When you’re younger, contributing to a Roth IRA sounds a bit crazy, making it that much easier to delay starting.

CNBC’s article, “The one thing no one tells you about investing in a Roth IRA,” says that what you almost never hear is the regret retirees have that they didn’t start saving sooner. It’s wise to start investing as early as possible, so your investments will have more time to grow.

Millennials seem to really like Roth IRAs, which have shown an across-the-board increase in all age groups.  This may be because millennials may experience frequent career moves and may see little hope of relying on Social Security or employer defined benefit plans.

In looking at investor data, Fidelity concluded that more than 50% of IRA contributions go into Roth IRAs, especially from people age 23 to 38. Millennials opened 41% of new Roth IRA accounts in 2018, and 74% of their contribution dollars are going into Roth’s. These accounts are especially valuable when they’re the sole source of retirement savings.

For younger people, 30 or 40 years seems like a super long time to not be able to use that money.  However, because Roth contributions are made with after-tax dollars, that’s not a big concern.

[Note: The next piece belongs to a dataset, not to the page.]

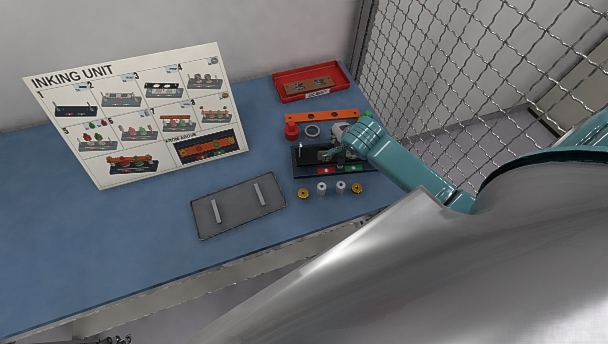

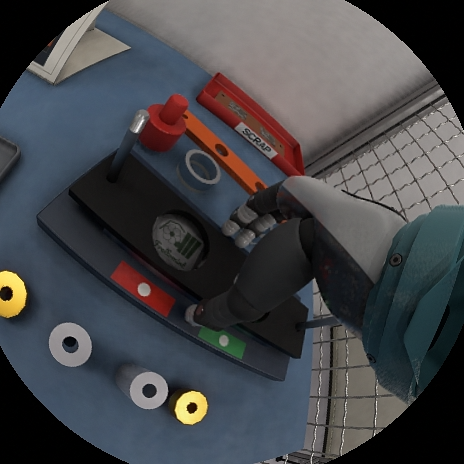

The benefit is that you can use the contributions you’ve made without taxes or a penalty. You have to forfeit the immediate tax break, but you’ll receive something better in return: the contributions and years of earnings that will be tax-free in retirement.

Fidelity estimates that this year millennials will be a larger population than boomers. Older millennials are in their 30s, stable in their careers, and saving money.

Since the IRS has upped IRA contribution limits, you can contribute $6,000 annually. If you are over age 50 and making catch-up contributions, you can add in an additional $1,000, for a total of $7,000 per year.

The income cutoff for contributing to a Roth IRA is $137,000 for single filers, up from $135,000 for single filers in 2018.

If you’re still unsure which type of IRA to choose, go with a traditional IRA, which has instant gratification because of the upfront tax refund. However, if you’re thinking long term and what will be better for you and your family many years from now, select a Roth IRA.

Reference: CNBC (March 31, 2019) “The one thing no one tells you about investing in a Roth IRA”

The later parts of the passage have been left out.